Hayashi’s oeuvre is quite complex, but Ryan Holmberg (again!) has authored numerous critical essays about the avant-garde artist for TCJ and for the English-language editions of Hayashi’s works: Gold Pollen and Other Stories (PictureBox, 2013); Flowering Harbour (Breakdown Press, 2014); Red Red Rock and Other Stories (Breakdown Press, 2016); and the softcover second edition of Red Colored Elegy (Drawn & Quarterly, 2018). Thanks to the scholarship of Holmberg (and his translation of all but Red Colored Elegy among these works), Hayashi is now quite well-situated in Anglophone comics studies.
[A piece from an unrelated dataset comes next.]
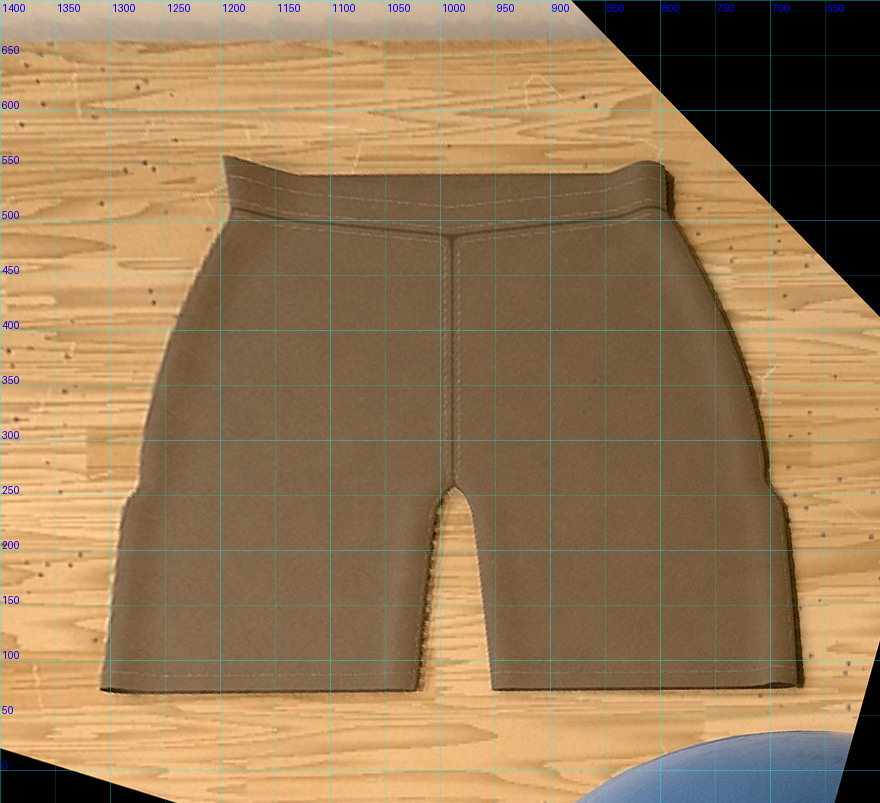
Yet, when it comes to Kamimura, despite his fame and reputation in Japan (and in France), little has been written in English. He probably remains best known in North America for Lady Snowblood (Shura yukihime), an action-packed collaboration with the aforementioned Koike Kazuo, though he left a long, long legacy of popular stories in Japan when he died at the young age of 45. Woefully under-translated and under-studied in English, we hope that this translation of Natsume's reflection on the artist’s exceptionally popular Live-In Age will be one small step to correct that.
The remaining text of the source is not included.